Weatherman Pete drops me on the corner opposite the delicatessen and I walk the final seventy yards. Nestled in the lint of my trouser pocket are my last two morphine capsules. Every so often I reach inside and feel their smoothness with my fingertips.

The façade of Dolphin Mansions is in full sunshine. Stopping periodically, I study the gutters, looking for the openings and metal grates. I notice the camber of the road and where downspouts enter the ground.

Some of the mansion blocks have basement flats that are below street level. They have drains to take rainwater away and stop them from flooding.

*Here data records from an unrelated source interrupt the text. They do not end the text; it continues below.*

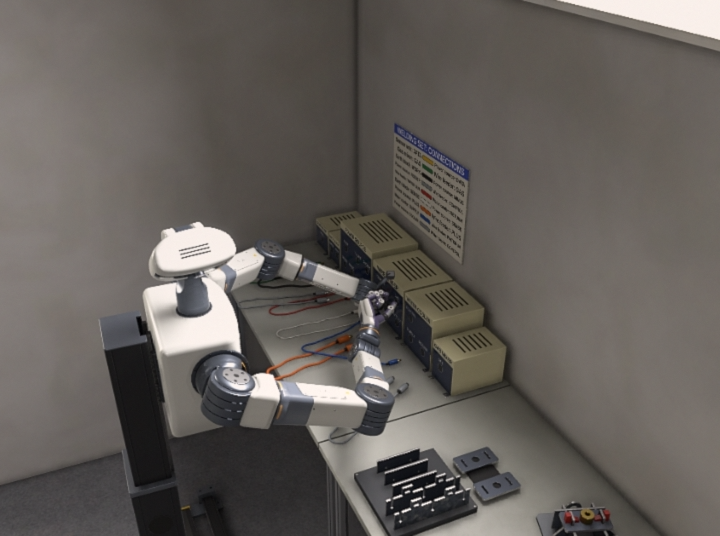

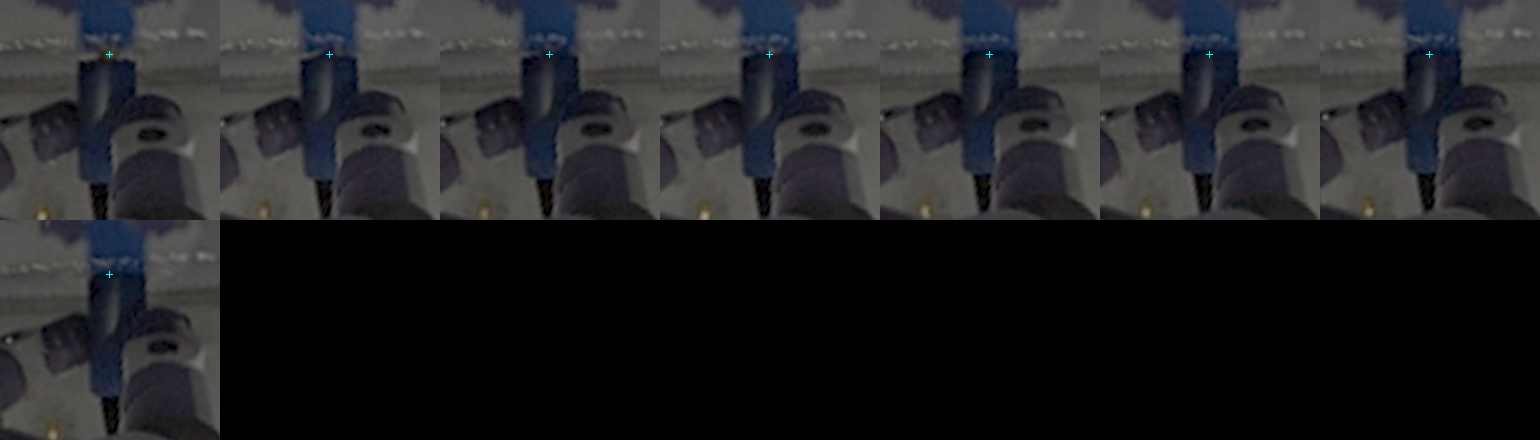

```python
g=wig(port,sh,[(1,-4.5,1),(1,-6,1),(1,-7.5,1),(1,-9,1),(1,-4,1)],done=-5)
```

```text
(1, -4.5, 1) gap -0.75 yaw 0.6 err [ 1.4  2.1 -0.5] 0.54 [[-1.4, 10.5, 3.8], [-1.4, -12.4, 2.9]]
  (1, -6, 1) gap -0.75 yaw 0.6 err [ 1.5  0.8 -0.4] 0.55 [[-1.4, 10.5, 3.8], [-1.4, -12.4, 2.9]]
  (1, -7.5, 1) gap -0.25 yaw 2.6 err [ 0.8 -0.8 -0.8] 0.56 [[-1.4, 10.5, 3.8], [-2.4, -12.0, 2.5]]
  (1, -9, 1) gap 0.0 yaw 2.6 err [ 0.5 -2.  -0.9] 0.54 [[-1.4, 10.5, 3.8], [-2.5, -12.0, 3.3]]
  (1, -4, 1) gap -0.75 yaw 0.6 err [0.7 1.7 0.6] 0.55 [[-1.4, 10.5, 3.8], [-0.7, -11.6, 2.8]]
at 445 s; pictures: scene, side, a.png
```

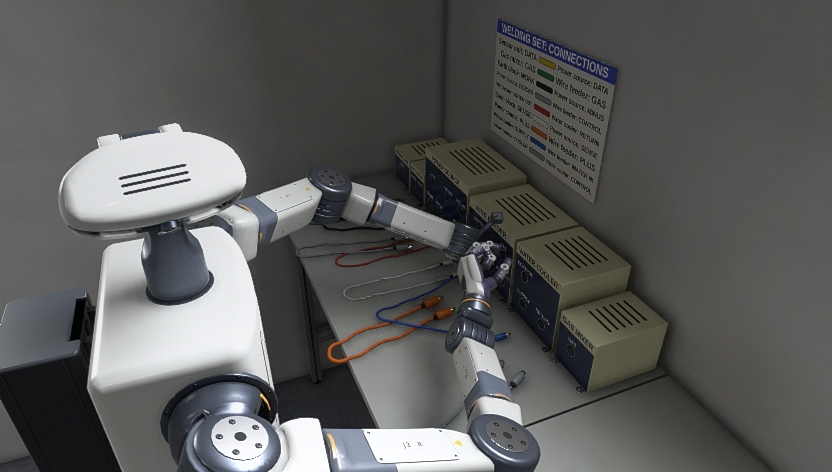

I wait on the front steps until one of the residents leaves, nodding as they hold the door open for me. Then I glance up the central stairwell, checking I’m not being watched. Skirting the lift well, I discover the door leading to the basement. A low-wattage naked bulb suspended from the ceiling transforms the darkness. The stairs are narrow and steep and the walls are a mottled green where patches of damp have broken through the plaster.

Reaching the bottom of the stairs I try to put myself back in this place, three years ago. I remember searching the basement. Like every other room it was turned upside down. Along one wall, cut into an alcove, is a large disused boiler. It must be fifteen feet around, with meters, valves and pipes of every caliber. The square copper nameplate bears the inscription FERGUS & TATE. The floor is covered with half bags of plaster, cans of paint, offcuts of carpet and a Victorian gas lamp encased in bubble wrap.

Moving materials aside, I begin searching the floor.

A noise makes me turn. A young boy sits on the top step holding a plastic robot on his lap. His khaki trousers are stained with paint and his dark eyes peer at me suspiciously.

“Are you a stranger?” he asks.

“Yes, I suppose I am.”

“My mum says I shouldn’t talk to strangers.”

“That’s very good advice.”

“She says I could get kidnapped. A girl got kidnapped from here—from right off the stairs. I used to know her name but I forgot. She’s dead, you know. Do you think it hurts when you die? My friend Sam broke his arm when he fell out of a tree and he said it really hurt—”

“I don’t know.”

“What are you looking for?”

“I don’t know that either.”

“You’ll never find my hiding place. She used to hide there, too.”

“Who?”

“The girl who got kidnapped.”

“Michaela Carlyle.”

“You know her name! Do you still want to see it? You have to promise not to tell anyone.”

“I promise.”

“Cross your heart and hope to die, stick a needle in your eye.”

I cross my heart.

Tucking his robot into his belt, the boy slides on his backside down the remaining stairs and steps past me toward the boiler. He disappears through a gap no wider than his shoulders where the curved side of the boiler doesn’t quite touch the brickwork.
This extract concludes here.